Im deutschen Sprachraum ist es bis heute nicht gelungen eine
einheitliche, allgemein akzeptierte und verbindliche Definition
in Bezug auf Inhalt und Form des Coaching zu finden. Trotz all
dieser definitorischen Probleme lassen sich eigentlich genügend fundamentale Merkmale analysieren, die ausreichend
Abgrenzungen zu anderen Systemen aufzeigen (ebd., S. 41).
So lassen sich beispielsweise fast alle Coaching-Formen auf der
Zeitebene den mittelfristigen Realisierungen zurechnen. Im
Sonderfall sind die Grenzen hier aber auch eher fließend.2 Auf
der Qualifikationsebene muss der Coach zwischen dem Spezialisten und Generalisten eingestuft werden – siehe Abbildung
3.
Abbildung 3:
Korrelation zwischen Zeit – und Qualifikationsebene (Quelle: Rauen, 2001, S. 42)
Auf der Basis der bisherigen Erläuterungen kann unter dem
Begriff „Coaching“ eine „Kombination aus individueller, unterstützender
Problembewältigung und persönlicher Beratung auf
Prozessebene für ein breites Spektrum von beruflichen und privaten
Problemen“ (Rauen, 2001, S.63) verstanden werden. Allgemeine
Übereinstimmung besteht darin, dass das oberste Ziel
von Coaching immer die Hilfe zur Selbsthilfe und zur Selbstverantwortung
sein muss (Jung, 1991, S. 139; Czichos, 1991, S. 67;
Birkenbihl, 1992, S. 8; Rückle, 1992, S. 70; Bayer, 1995, S. 93; Rauen,
2001, S. 63). Es ist nicht die Funktion des Coaches die Probleme
seiner Klienten zu lösen; dies müssen die Klienten letzten
Endes immer selber leisten. Der Coach übernimmt vielmehr die
Verantwortung den Beratungsverlauf so zu steuern, dass der
Klient einen optimalen Zugang zu seinen Ressourcen entwickeln
kann, er sich neue Wahlmöglichkeiten erschließt, die
dann von ihm auch genutzt werden. Somit ist das Ziel eines
Coaching immer auch die Wahrnehmung, das Erleben und
das Verhalten zu erweitern bzw. zu verbessern - siehe Abbildung 4.
Abbildung 4:
Definition von Coaching (Quelle: Rauen, 2001, S. 64)

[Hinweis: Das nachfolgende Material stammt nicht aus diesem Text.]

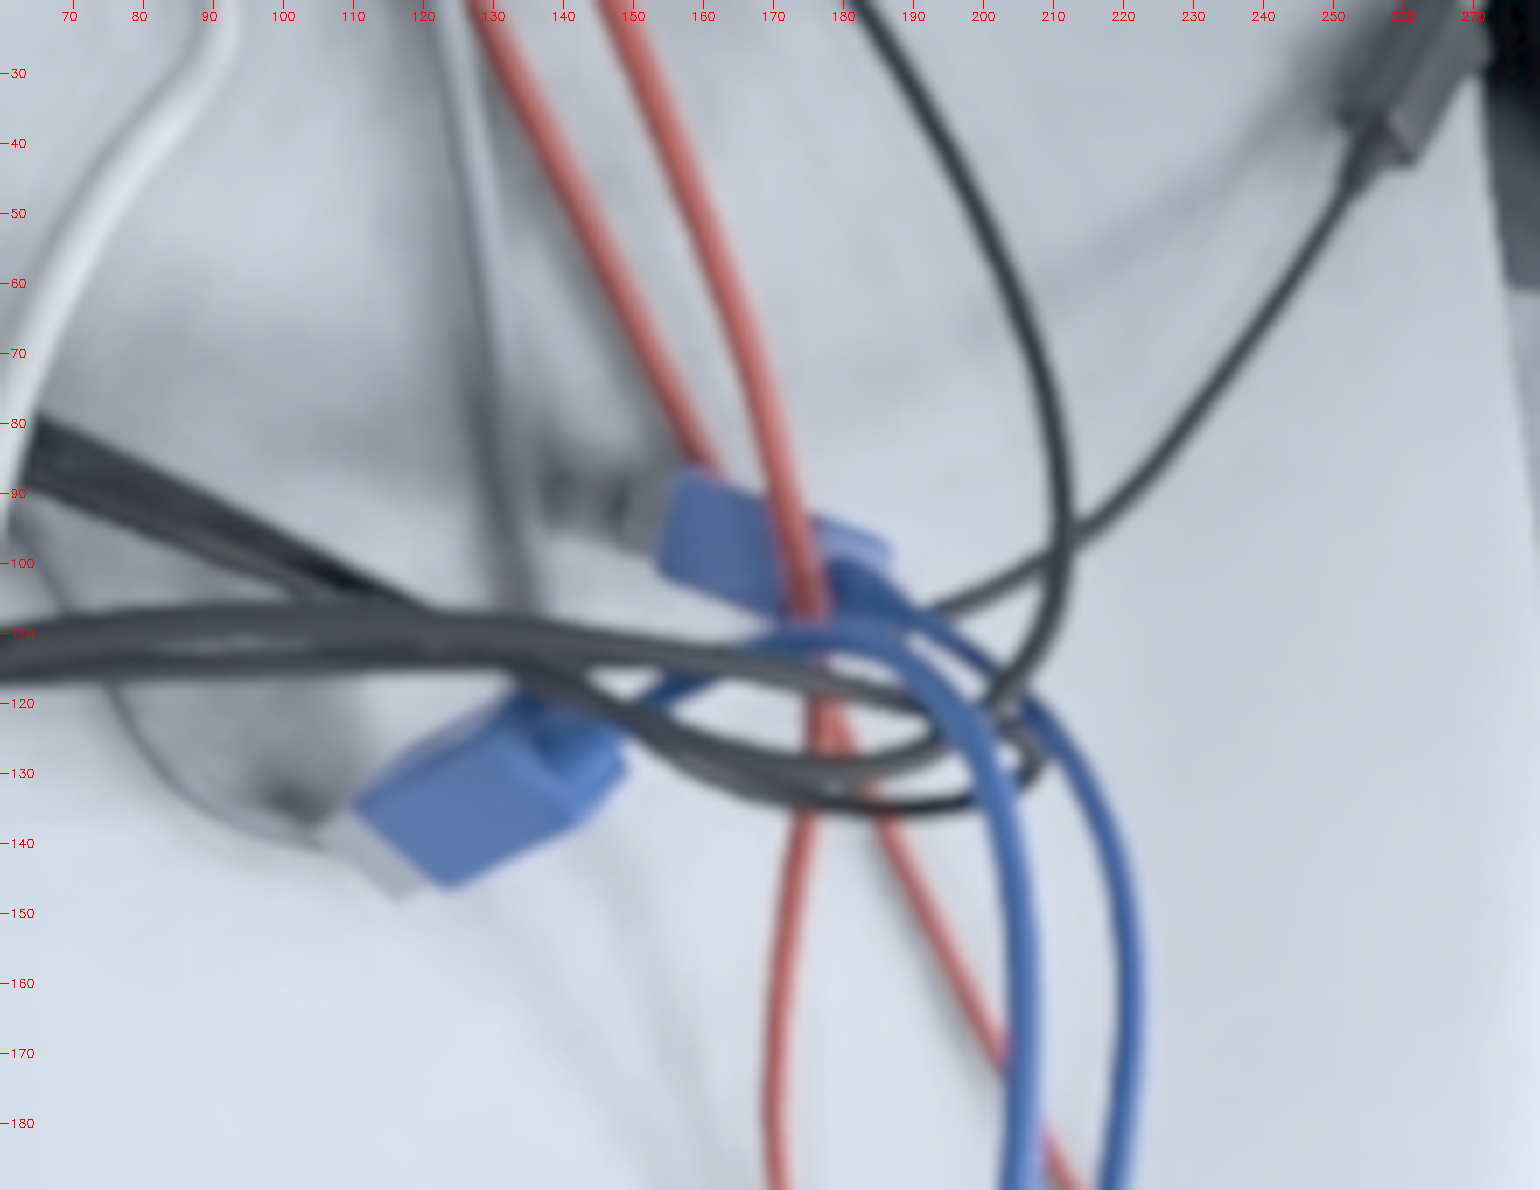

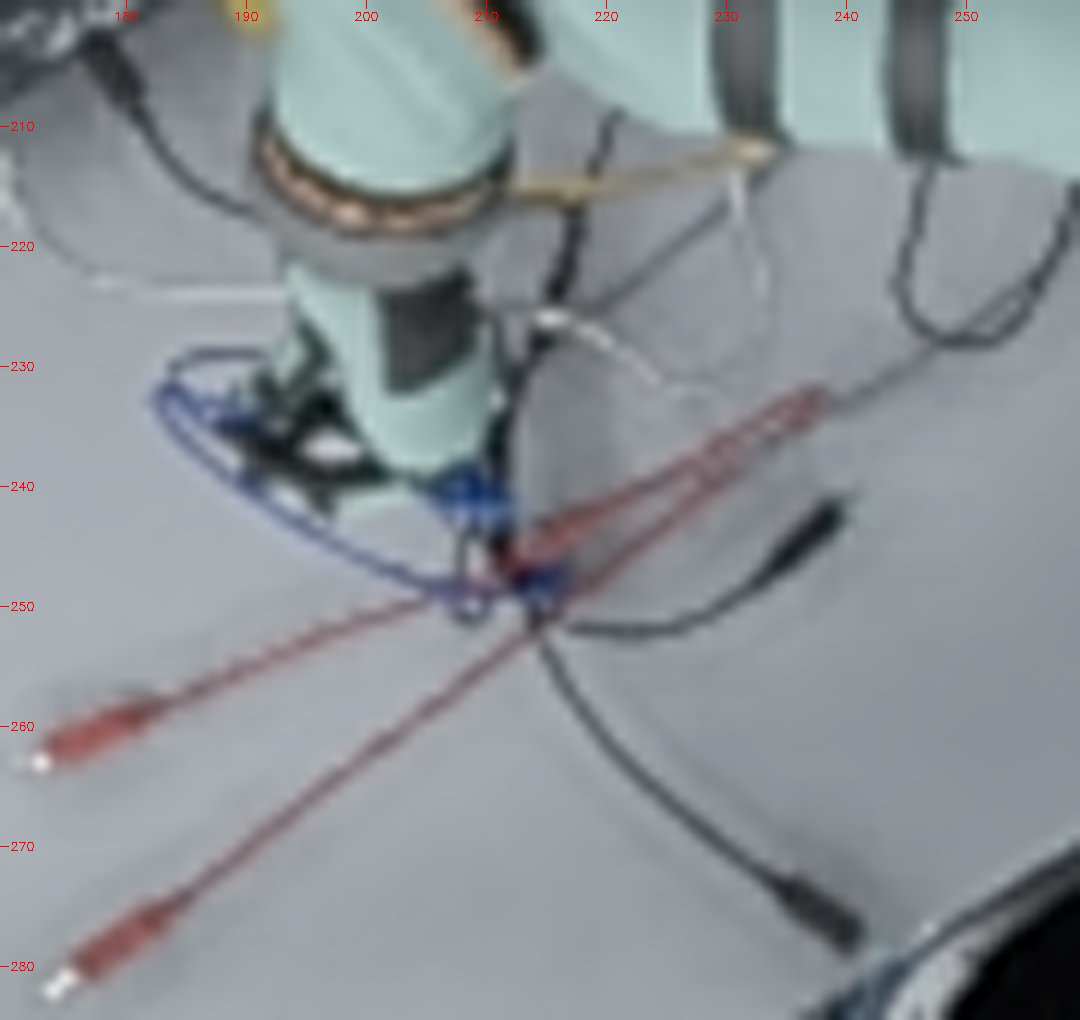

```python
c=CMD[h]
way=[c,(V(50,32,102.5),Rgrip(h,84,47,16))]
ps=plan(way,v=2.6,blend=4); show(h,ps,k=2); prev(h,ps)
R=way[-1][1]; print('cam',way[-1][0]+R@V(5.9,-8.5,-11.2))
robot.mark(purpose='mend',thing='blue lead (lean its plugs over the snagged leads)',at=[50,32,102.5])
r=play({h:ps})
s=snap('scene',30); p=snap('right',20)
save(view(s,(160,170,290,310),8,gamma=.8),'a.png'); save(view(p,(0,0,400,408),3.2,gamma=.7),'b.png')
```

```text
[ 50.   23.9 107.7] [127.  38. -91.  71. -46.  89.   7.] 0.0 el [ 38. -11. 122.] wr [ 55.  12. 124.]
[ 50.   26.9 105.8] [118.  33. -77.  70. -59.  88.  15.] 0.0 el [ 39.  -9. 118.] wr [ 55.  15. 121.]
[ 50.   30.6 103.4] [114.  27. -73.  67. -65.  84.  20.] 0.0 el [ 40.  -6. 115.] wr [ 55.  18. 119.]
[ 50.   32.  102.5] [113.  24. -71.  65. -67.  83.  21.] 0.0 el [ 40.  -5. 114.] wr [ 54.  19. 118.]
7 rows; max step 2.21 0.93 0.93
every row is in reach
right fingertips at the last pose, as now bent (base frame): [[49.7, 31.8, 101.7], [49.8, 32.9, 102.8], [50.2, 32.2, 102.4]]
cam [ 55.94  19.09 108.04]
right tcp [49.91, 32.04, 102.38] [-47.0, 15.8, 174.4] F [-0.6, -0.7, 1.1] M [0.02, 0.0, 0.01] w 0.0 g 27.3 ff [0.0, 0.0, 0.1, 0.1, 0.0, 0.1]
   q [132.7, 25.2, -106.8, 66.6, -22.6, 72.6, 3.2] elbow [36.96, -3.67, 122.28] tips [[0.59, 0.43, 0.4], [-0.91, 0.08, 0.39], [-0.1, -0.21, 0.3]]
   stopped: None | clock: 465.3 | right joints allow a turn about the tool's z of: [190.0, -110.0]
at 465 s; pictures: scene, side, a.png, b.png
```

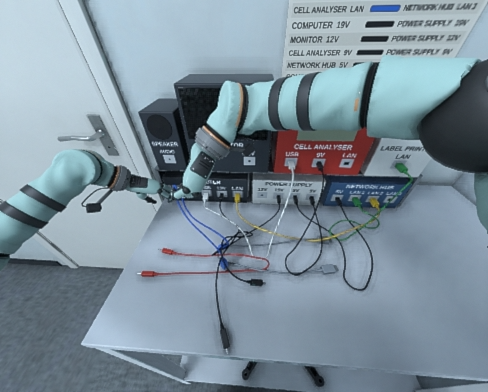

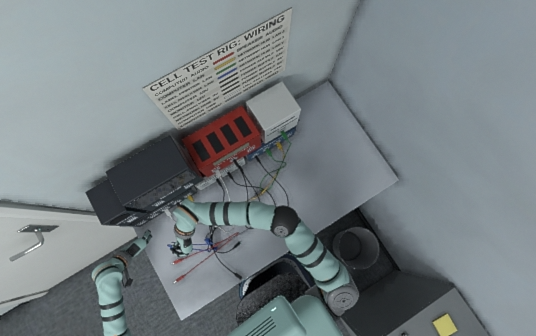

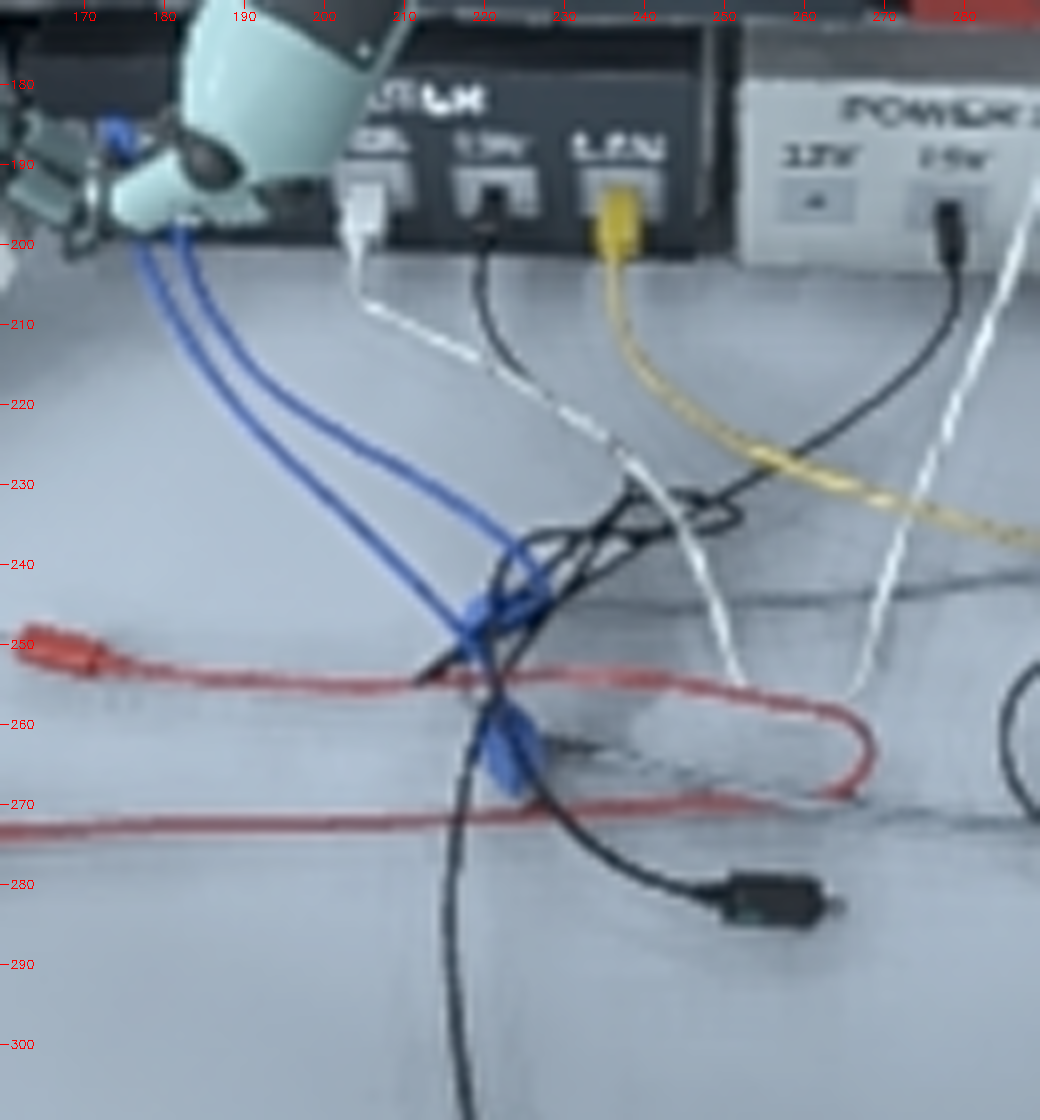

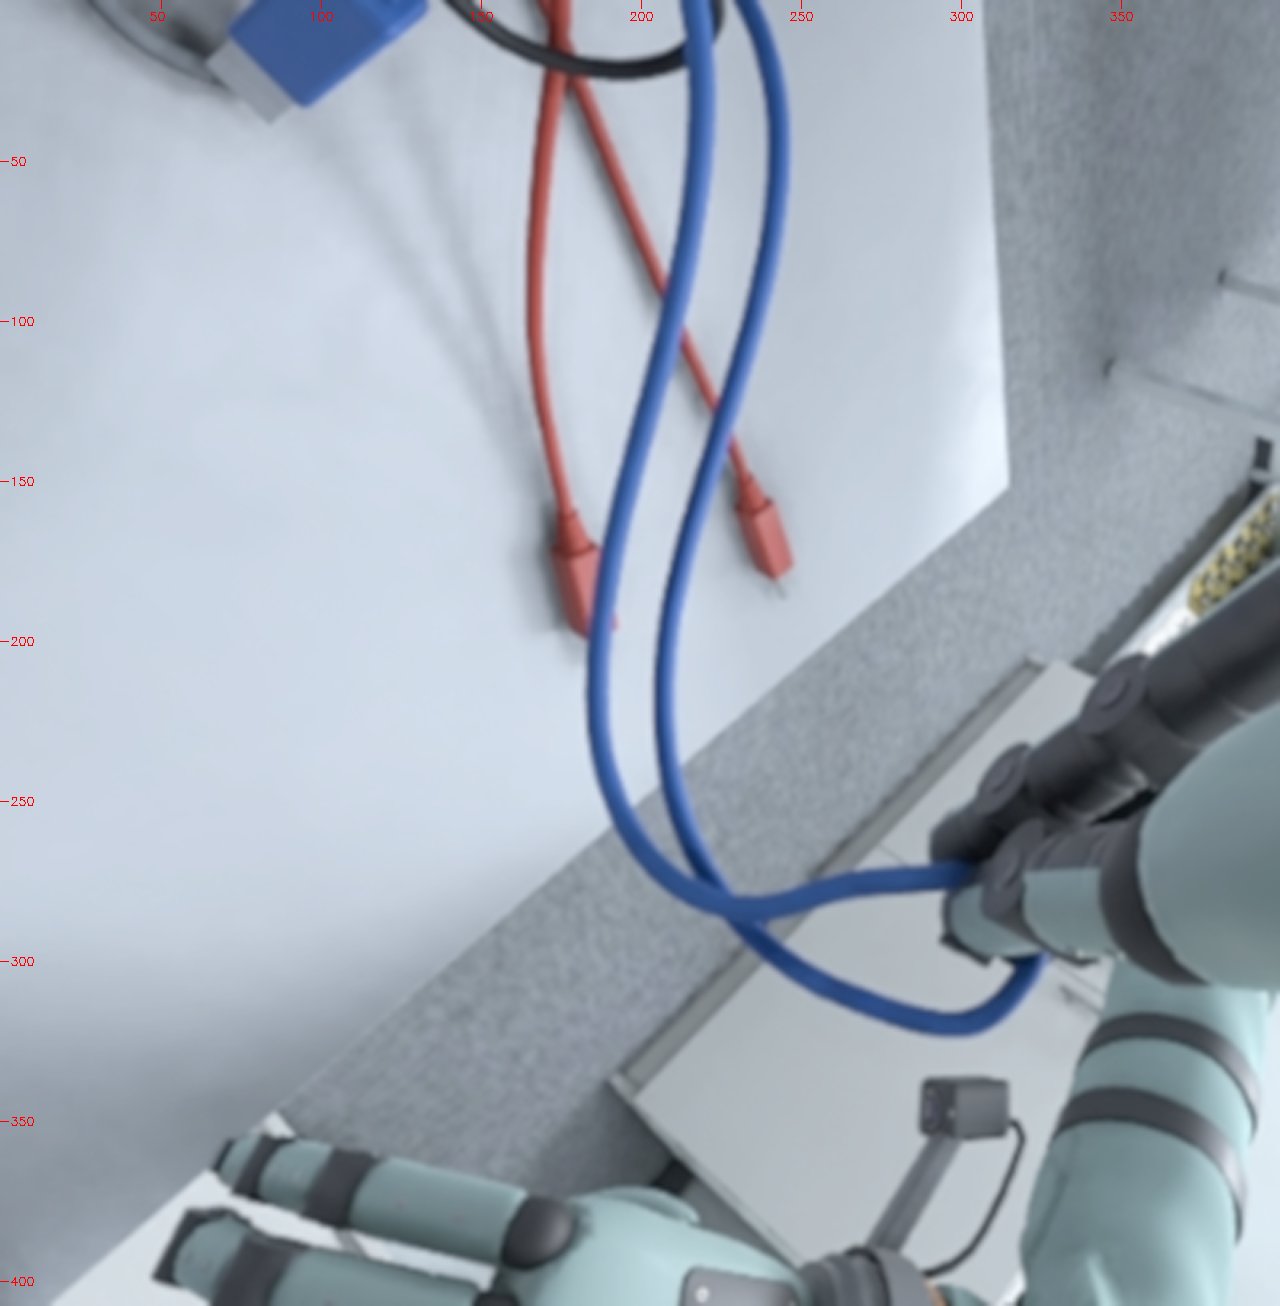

Der Coach handelt während des gesamten Beratungsprozesses
stets transparent und auf der Basis mit dem Klienten zuvor
erörterter „Spielregeln“. Der Ausgangspunkt aller Aktionen ist
die persönliche Beziehung zum Klienten.
Coaching verläuft nicht einseitig, in dem der Coach den aktiven
Part übernimmt und seine Tätigkeit am Klienten vollzieht,
sondern versteht sich als einen interaktiven Prozess auf gleicher
Beziehungsebene.
2 Einen Sonderfall bildet das so genannte Langzeit-Coaching. Hier wird der
Klient, meist eine hochrangige Führungskraft, unter Umständen über mehrere
Jahre hinweg begleitet. Die Termine haben dann einen ca. vierwöchigen
Rhythmus (Schreyögg, 1999, S. 305 f., S. 317f.).